Some Asymptotic Results for Strongly Critical Branching Processes with Immigration in Varying Environment

Abstract

Strongly critical branching processes with immigration (BPI) are investigated in varying environment (VE) when the time-varying offspring mean converges to 1 fast enough. Under natural assumptions a diffusion approximation is derived when either the offspring or the immigration variances are strictly positive. In the case of asymptotically vanishing offspring variances a fluctuation limit theorem is proved.

Appendix

In the proofs we need the following result about convergence of random step processes towards a diffusion process, see Ispány and Pap [6, Corollary 2.2].

Theorem 5.3

Let \(\beta: \mathbb{R}_{+} \times \mathbb{R} \rightarrow \mathbb{R}\) and \(\gamma: \mathbb{R}_{+} \times \mathbb{R} \rightarrow \mathbb{R}\) be continuous functions. Assume that uniqueness in the sense of probability law holds for the SDE

$$\displaystyle{ \mathrm{d}\,\boldsymbol{\mathcal{U}}_{t} =\beta (t,\boldsymbol{\mathcal{U}}_{t})\,\mathrm{d}t +\gamma (t,\boldsymbol{\mathcal{U}}_{t})\,\mathrm{d}\mathcal{W}_{t}\;,\qquad t \in \mathbb{R}_{+}\;, }$$

(5.39)

with initial value \(\mathcal{U}_{0} = u_{0}\) for all \(u_{0} \in \mathbb{R}\), where \((\mathcal{W}_{t})_{t\in \mathbb{R}_{+}}\) is a standard Wiener process. Let \((\mathcal{U}_{t})_{t\in \mathbb{R}_{+}}\) be a solution of (5.39) with initial value \(\mathcal{U}_{0} = 0\).

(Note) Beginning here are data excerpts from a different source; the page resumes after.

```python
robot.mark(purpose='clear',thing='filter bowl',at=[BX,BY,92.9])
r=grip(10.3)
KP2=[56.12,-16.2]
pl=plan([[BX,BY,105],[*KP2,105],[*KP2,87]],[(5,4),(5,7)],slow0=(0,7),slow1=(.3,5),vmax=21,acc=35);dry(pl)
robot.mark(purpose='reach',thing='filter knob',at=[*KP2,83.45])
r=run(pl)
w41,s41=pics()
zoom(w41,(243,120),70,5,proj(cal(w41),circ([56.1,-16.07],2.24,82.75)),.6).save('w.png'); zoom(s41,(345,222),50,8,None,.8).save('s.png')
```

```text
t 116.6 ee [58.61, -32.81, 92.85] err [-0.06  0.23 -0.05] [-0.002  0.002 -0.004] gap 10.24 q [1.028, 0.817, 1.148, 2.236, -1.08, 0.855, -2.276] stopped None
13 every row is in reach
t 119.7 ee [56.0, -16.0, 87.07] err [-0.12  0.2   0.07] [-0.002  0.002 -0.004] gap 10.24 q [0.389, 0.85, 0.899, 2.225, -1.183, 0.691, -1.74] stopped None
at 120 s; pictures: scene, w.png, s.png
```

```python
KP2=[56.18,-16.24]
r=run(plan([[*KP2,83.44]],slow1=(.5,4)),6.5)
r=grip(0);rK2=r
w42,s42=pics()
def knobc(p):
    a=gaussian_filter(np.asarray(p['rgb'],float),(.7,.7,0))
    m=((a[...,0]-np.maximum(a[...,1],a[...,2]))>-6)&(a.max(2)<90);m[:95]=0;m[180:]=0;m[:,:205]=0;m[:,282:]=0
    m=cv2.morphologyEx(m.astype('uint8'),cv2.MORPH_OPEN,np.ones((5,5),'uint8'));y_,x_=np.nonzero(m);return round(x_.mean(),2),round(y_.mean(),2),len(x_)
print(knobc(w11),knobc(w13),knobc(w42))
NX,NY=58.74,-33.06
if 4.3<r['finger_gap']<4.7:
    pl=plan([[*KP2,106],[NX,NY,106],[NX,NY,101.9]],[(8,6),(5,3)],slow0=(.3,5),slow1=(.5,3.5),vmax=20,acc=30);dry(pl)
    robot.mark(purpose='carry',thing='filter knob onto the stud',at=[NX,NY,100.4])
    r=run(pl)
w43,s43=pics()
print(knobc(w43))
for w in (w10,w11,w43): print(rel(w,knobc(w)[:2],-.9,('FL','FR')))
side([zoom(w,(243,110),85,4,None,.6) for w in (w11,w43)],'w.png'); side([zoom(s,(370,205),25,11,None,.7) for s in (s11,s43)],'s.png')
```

For each \(n \in \mathbb{N}\) , let \((U_{k}^{n})_{k\in \mathbb{N}}\) be a sequence of random variables adapted to a filtration \((\mathcal{F}_{k}^{n})_{k\in \mathbb{Z}_{+}}\) . Let \(\mathcal{U}_{t}^{n}:=\sum _{ k=1}^{\lfloor nt\rfloor }U_{k}^{n}\) , \(t \in \mathbb{R}_{+},n \in \mathbb{N}\) . Suppose \(\mathrm{E}\big(\vert U_{k}^{n}\vert ^{2}\big) <\infty\) for all \(n,k \in \mathbb{N}\) . Suppose that, for each T > 0,

$$\displaystyle\begin{array}{rcl} & & \sup \limits _{t\in [0,T]}\left \vert \sum _{k=1}^{\lfloor nt\rfloor }\mathrm{E}{\bigl (U_{ k}^{n}\,\vert \,\mathcal{F}_{ k-1}^{n}\bigr )} -\int _{ 0}^{t}\beta (s,\boldsymbol{\mathcal{U}}_{ s}^{n})\mathrm{d}s\right \vert \stackrel{\mathrm{P}}{\longrightarrow }0\;, \\ & & \sup \limits _{t\in [0,T]}\left \vert \sum \limits _{k=1}^{\lfloor nt\rfloor }\mathsf{Var}{\bigl (U_{ k}^{n}\,\vert \,\mathcal{F}_{ k-1}^{n}\bigr )} -\int _{ 0}^{t}\left (\gamma (s,\boldsymbol{\mathcal{U}}_{ s}^{n})\right )^{2}\mathrm{d}s\right \vert \stackrel{\mathrm{P}}{\longrightarrow }0\;, \\ & & \sum \limits _{k=1}^{\lfloor nT\rfloor }\mathrm{E}\big(\vert U_{ k}^{n}\vert ^{2}\mathbb{1}_{\{ \vert U_{k}^{n}\vert>\theta \}}\,\big\vert \,\mathcal{F}_{k-1}^{n}\big)\stackrel{\mathrm{P}}{\longrightarrow }0\quad \text{for all}\;\theta> 0\;.{}\end{array}$$

(5.40)

Then   \(\boldsymbol{\mathcal{U}}^{n}\stackrel{\mathcal{L}}{\longrightarrow }\boldsymbol{\mathcal{U}}\)  as  n →∞.